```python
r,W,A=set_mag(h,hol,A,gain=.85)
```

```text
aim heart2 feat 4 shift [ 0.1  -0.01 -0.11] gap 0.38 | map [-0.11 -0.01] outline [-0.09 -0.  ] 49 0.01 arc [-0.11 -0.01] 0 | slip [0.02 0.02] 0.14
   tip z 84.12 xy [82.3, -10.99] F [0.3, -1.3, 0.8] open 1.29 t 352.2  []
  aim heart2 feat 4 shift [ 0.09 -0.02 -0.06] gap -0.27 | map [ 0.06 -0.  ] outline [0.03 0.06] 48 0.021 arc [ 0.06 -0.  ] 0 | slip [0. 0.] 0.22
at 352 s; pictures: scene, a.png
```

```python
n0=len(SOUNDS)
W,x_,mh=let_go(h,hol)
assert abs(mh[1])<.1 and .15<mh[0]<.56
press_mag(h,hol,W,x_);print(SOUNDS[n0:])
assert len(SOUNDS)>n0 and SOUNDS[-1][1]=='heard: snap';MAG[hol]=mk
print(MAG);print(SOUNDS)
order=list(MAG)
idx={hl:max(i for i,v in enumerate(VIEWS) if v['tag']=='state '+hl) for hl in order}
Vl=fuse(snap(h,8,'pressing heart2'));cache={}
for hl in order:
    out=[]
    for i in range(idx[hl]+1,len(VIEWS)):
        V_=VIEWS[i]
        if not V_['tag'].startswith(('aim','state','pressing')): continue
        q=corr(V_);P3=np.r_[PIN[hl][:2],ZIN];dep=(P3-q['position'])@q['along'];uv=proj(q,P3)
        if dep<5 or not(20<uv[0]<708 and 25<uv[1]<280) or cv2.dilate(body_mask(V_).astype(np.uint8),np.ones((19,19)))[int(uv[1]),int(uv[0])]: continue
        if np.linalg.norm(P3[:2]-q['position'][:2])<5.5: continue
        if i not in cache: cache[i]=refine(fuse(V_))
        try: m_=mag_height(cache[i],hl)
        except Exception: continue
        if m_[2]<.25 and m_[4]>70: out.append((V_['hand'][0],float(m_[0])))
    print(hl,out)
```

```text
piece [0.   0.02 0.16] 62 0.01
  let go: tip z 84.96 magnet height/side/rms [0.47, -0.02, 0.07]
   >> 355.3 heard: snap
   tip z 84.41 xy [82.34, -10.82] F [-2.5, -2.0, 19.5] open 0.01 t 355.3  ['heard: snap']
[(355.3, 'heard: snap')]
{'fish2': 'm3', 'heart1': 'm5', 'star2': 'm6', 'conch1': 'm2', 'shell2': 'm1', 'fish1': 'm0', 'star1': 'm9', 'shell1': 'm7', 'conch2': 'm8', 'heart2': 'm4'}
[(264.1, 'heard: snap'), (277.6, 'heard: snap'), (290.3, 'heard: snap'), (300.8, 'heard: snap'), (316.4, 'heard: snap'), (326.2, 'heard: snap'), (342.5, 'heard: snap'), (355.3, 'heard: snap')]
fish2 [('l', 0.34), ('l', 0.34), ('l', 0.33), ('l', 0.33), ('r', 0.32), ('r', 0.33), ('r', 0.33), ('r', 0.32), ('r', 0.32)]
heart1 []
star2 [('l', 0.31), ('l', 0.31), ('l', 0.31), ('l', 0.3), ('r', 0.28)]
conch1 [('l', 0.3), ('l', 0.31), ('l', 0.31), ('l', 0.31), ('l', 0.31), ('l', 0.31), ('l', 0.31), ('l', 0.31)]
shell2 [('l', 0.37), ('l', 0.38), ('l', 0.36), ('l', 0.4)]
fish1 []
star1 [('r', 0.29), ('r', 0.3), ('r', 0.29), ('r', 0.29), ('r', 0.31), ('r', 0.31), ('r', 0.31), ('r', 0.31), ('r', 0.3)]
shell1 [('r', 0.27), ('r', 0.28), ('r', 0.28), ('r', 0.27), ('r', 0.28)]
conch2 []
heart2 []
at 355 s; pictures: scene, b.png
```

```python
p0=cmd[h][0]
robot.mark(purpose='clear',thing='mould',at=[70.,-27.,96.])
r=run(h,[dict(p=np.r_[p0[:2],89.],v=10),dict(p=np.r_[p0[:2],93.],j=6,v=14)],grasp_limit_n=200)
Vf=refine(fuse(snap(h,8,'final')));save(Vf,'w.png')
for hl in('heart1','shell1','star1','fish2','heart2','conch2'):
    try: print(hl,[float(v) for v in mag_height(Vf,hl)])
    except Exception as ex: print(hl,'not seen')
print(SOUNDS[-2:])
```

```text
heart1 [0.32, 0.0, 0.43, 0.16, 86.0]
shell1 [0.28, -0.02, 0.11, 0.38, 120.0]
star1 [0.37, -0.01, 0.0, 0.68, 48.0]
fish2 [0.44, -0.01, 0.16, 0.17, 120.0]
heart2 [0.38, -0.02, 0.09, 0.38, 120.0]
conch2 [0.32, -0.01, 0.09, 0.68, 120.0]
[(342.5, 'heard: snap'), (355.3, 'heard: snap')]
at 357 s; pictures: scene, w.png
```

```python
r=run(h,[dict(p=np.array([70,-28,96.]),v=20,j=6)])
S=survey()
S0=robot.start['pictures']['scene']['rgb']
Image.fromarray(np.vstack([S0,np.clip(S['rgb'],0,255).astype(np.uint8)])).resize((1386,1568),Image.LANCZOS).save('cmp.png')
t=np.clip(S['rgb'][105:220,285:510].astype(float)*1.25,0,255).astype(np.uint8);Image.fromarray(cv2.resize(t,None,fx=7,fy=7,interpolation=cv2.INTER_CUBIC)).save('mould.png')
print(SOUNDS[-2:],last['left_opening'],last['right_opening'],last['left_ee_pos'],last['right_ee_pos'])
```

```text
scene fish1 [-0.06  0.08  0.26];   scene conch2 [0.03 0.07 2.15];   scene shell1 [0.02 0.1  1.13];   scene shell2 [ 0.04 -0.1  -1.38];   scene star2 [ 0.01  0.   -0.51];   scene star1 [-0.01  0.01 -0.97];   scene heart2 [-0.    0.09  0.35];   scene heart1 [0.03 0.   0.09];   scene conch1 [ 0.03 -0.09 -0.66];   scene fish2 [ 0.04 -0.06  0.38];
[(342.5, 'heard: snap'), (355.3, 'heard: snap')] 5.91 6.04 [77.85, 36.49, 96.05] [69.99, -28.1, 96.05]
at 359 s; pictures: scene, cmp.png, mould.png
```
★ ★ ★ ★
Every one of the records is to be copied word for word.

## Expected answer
```python
r,W,A=set_mag(h,hol,A,gain=.85)
```

```text
aim heart2 feat 4 shift [ 0.1  -0.01 -0.11] gap 0.38 | map [-0.11 -0.01] outline [-0.09 -0.  ] 49 0.01 arc [-0.11 -0.01] 0 | slip [0.02 0.02] 0.14
   tip z 84.12 xy [82.3, -10.99] F [0.3, -1.3, 0.8] open 1.29 t 352.2  []
  aim heart2 feat 4 shift [ 0.09 -0.02 -0.06] gap -0.27 | map [ 0.06 -0.  ] outline [0.03 0.06] 48 0.021 arc [ 0.06 -0.  ] 0 | slip [0. 0.] 0.22
at 352 s; pictures: scene, a.png
```

```python
n0=len(SOUNDS)
W,x_,mh=let_go(h,hol)
assert abs(mh[1])<.1 and .15<mh[0]<.56
press_mag(h,hol,W,x_);print(SOUNDS[n0:])
assert len(SOUNDS)>n0 and SOUNDS[-1][1]=='heard: snap';MAG[hol]=mk
print(MAG);print(SOUNDS)
order=list(MAG)
idx={hl:max(i for i,v in enumerate(VIEWS) if v['tag']=='state '+hl) for hl in order}
Vl=fuse(snap(h,8,'pressing heart2'));cache={}
for hl in order:
    out=[]
    for i in range(idx[hl]+1,len(VIEWS)):
        V_=VIEWS[i]
        if not V_['tag'].startswith(('aim','state','pressing')): continue
        q=corr(V_);P3=np.r_[PIN[hl][:2],ZIN];dep=(P3-q['position'])@q['along'];uv=proj(q,P3)
        if dep<5 or not(20<uv[0]<708 and 25<uv[1]<280) or cv2.dilate(body_mask(V_).astype(np.uint8),np.ones((19,19)))[int(uv[1]),int(uv[0])]: continue
        if np.linalg.norm(P3[:2]-q['position'][:2])<5.5: continue
        if i not in cache: cache[i]=refine(fuse(V_))
        try: m_=mag_height(cache[i],hl)
        except Exception: continue
        if m_[2]<.25 and m_[4]>70: out.append((V_['hand'][0],float(m_[0])))
    print(hl,out)
```

```text
piece [0.   0.02 0.16] 62 0.01
  let go: tip z 84.96 magnet height/side/rms [0.47, -0.02, 0.07]
   >> 355.3 heard: snap
   tip z 84.41 xy [82.34, -10.82] F [-2.5, -2.0, 19.5] open 0.01 t 355.3  ['heard: snap']
[(355.3, 'heard: snap')]
{'fish2': 'm3', 'heart1': 'm5', 'star2': 'm6', 'conch1': 'm2', 'shell2': 'm1', 'fish1': 'm0', 'star1': 'm9', 'shell1': 'm7', 'conch2': 'm8', 'heart2': 'm4'}
[(264.1, 'heard: snap'), (277.6, 'heard: snap'), (290.3, 'heard: snap'), (300.8, 'heard: snap'), (316.4, 'heard: snap'), (326.2, 'heard: snap'), (342.5, 'heard: snap'), (355.3, 'heard: snap')]
fish2 [('l', 0.34), ('l', 0.34), ('l', 0.33), ('l', 0.33), ('r', 0.32), ('r', 0.33), ('r', 0.33), ('r', 0.32), ('r', 0.32)]
heart1 []
star2 [('l', 0.31), ('l', 0.31), ('l', 0.31), ('l', 0.3), ('r', 0.28)]
conch1 [('l', 0.3), ('l', 0.31), ('l', 0.31), ('l', 0.31), ('l', 0.31), ('l', 0.31), ('l', 0.31), ('l', 0.31)]
shell2 [('l', 0.37), ('l', 0.38), ('l', 0.36), ('l', 0.4)]
fish1 []
star1 [('r', 0.29), ('r', 0.3), ('r', 0.29), ('r', 0.29), ('r', 0.31), ('r', 0.31), ('r', 0.31), ('r', 0.31), ('r', 0.3)]
shell1 [('r', 0.27), ('r', 0.28), ('r', 0.28), ('r', 0.27), ('r', 0.28)]
conch2 []
heart2 []
at 355 s; pictures: scene, b.png
```

```python
p0=cmd[h][0]
robot.mark(purpose='clear',thing='mould',at=[70.,-27.,96.])
r=run(h,[dict(p=np.r_[p0[:2],89.],v=10),dict(p=np.r_[p0[:2],93.],j=6,v=14)],grasp_limit_n=200)
Vf=refine(fuse(snap(h,8,'final')));save(Vf,'w.png')
for hl in('heart1','shell1','star1','fish2','heart2','conch2'):
    try: print(hl,[float(v) for v in mag_height(Vf,hl)])
    except Exception as ex: print(hl,'not seen')
print(SOUNDS[-2:])
```

```text
heart1 [0.32, 0.0, 0.43, 0.16, 86.0]
shell1 [0.28, -0.02, 0.11, 0.38, 120.0]
star1 [0.37, -0.01, 0.0, 0.68, 48.0]
fish2 [0.44, -0.01, 0.16, 0.17, 120.0]
heart2 [0.38, -0.02, 0.09, 0.38, 120.0]
conch2 [0.32, -0.01, 0.09, 0.68, 120.0]
[(342.5, 'heard: snap'), (355.3, 'heard: snap')]
at 357 s; pictures: scene, w.png
```

```python
r=run(h,[dict(p=np.array([70,-28,96.]),v=20,j=6)])
S=survey()
S0=robot.start['pictures']['scene']['rgb']
Image.fromarray(np.vstack([S0,np.clip(S['rgb'],0,255).astype(np.uint8)])).resize((1386,1568),Image.LANCZOS).save('cmp.png')
t=np.clip(S['rgb'][105:220,285:510].astype(float)*1.25,0,255).astype(np.uint8);Image.fromarray(cv2.resize(t,None,fx=7,fy=7,interpolation=cv2.INTER_CUBIC)).save('mould.png')
print(SOUNDS[-2:],last['left_opening'],last['right_opening'],last['left_ee_pos'],last['right_ee_pos'])
```

```text
scene fish1 [-0.06  0.08  0.26];   scene conch2 [0.03 0.07 2.15];   scene shell1 [0.02 0.1  1.13];   scene shell2 [ 0.04 -0.1  -1.38];   scene star2 [ 0.01  0.   -0.51];   scene star1 [-0.01  0.01 -0.97];   scene heart2 [-0.    0.09  0.35];   scene heart1 [0.03 0.   0.09];   scene conch1 [ 0.03 -0.09 -0.66];   scene fish2 [ 0.04 -0.06  0.38];
[(342.5, 'heard: snap'), (355.3, 'heard: snap')] 5.91 6.04 [77.85, 36.49, 96.05] [69.99, -28.1, 96.05]
at 359 s; pictures: scene, cmp.png, mould.png
```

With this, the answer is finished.